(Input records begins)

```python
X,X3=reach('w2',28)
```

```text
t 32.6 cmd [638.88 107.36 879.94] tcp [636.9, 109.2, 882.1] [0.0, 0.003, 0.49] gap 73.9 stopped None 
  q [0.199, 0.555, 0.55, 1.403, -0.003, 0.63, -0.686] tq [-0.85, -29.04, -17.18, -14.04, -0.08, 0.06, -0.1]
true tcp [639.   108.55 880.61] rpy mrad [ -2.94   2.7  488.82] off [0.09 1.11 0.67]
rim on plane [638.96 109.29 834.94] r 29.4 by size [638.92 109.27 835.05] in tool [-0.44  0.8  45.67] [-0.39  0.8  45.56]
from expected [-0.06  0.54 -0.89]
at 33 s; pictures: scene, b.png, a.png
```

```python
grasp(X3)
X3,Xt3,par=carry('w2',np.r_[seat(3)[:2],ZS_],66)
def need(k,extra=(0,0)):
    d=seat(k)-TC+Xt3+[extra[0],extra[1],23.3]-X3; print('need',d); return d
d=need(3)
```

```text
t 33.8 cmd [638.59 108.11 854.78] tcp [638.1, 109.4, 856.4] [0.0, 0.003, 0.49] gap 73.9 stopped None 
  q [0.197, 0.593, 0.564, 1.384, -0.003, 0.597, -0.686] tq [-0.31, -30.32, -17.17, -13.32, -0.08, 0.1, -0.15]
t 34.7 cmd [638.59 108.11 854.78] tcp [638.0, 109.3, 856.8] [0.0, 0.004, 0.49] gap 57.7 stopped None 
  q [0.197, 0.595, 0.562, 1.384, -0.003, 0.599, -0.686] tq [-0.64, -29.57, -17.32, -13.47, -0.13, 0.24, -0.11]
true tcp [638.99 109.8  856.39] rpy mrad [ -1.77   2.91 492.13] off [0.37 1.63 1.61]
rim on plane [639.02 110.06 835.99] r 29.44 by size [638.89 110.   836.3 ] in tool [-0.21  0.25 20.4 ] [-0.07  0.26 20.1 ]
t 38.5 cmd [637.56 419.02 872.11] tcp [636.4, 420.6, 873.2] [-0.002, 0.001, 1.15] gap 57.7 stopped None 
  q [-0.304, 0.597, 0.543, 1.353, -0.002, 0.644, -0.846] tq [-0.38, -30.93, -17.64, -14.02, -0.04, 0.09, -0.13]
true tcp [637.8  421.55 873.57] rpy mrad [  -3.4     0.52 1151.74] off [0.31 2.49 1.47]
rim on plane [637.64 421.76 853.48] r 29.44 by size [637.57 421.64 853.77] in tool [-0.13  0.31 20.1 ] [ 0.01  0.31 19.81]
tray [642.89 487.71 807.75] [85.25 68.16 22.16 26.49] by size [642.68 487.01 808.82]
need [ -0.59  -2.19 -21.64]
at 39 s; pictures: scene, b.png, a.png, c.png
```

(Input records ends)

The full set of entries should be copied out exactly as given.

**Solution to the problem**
```python
X,X3=reach('w2',28)
```

```text
t 32.6 cmd [638.88 107.36 879.94] tcp [636.9, 109.2, 882.1] [0.0, 0.003, 0.49] gap 73.9 stopped None 
  q [0.199, 0.555, 0.55, 1.403, -0.003, 0.63, -0.686] tq [-0.85, -29.04, -17.18, -14.04, -0.08, 0.06, -0.1]
true tcp [639.   108.55 880.61] rpy mrad [ -2.94   2.7  488.82] off [0.09 1.11 0.67]
rim on plane [638.96 109.29 834.94] r 29.4 by size [638.92 109.27 835.05] in tool [-0.44  0.8  45.67] [-0.39  0.8  45.56]
from expected [-0.06  0.54 -0.89]
at 33 s; pictures: scene, b.png, a.png
```

```python
grasp(X3)
X3,Xt3,par=carry('w2',np.r_[seat(3)[:2],ZS_],66)
def need(k,extra=(0,0)):
    d=seat(k)-TC+Xt3+[extra[0],extra[1],23.3]-X3; print('need',d); return d
d=need(3)
```

```text
t 33.8 cmd [638.59 108.11 854.78] tcp [638.1, 109.4, 856.4] [0.0, 0.003, 0.49] gap 73.9 stopped None 
  q [0.197, 0.593, 0.564, 1.384, -0.003, 0.597, -0.686] tq [-0.31, -30.32, -17.17, -13.32, -0.08, 0.1, -0.15]
t 34.7 cmd [638.59 108.11 854.78] tcp [638.0, 109.3, 856.8] [0.0, 0.004, 0.49] gap 57.7 stopped None 
  q [0.197, 0.595, 0.562, 1.384, -0.003, 0.599, -0.686] tq [-0.64, -29.57, -17.32, -13.47, -0.13, 0.24, -0.11]
true tcp [638.99 109.8  856.39] rpy mrad [ -1.77   2.91 492.13] off [0.37 1.63 1.61]
rim on plane [639.02 110.06 835.99] r 29.44 by size [638.89 110.   836.3 ] in tool [-0.21  0.25 20.4 ] [-0.07  0.26 20.1 ]
t 38.5 cmd [637.56 419.02 872.11] tcp [636.4, 420.6, 873.2] [-0.002, 0.001, 1.15] gap 57.7 stopped None 
  q [-0.304, 0.597, 0.543, 1.353, -0.002, 0.644, -0.846] tq [-0.38, -30.93, -17.64, -14.02, -0.04, 0.09, -0.13]
true tcp [637.8  421.55 873.57] rpy mrad [  -3.4     0.52 1151.74] off [0.31 2.49 1.47]
rim on plane [637.64 421.76 853.48] r 29.44 by size [637.57 421.64 853.77] in tool [-0.13  0.31 20.1 ] [ 0.01  0.31 19.81]
tray [642.89 487.71 807.75] [85.25 68.16 22.16 26.49] by size [642.68 487.01 808.82]
need [ -0.59  -2.19 -21.64]
at 39 s; pictures: scene, b.png, a.png, c.png
```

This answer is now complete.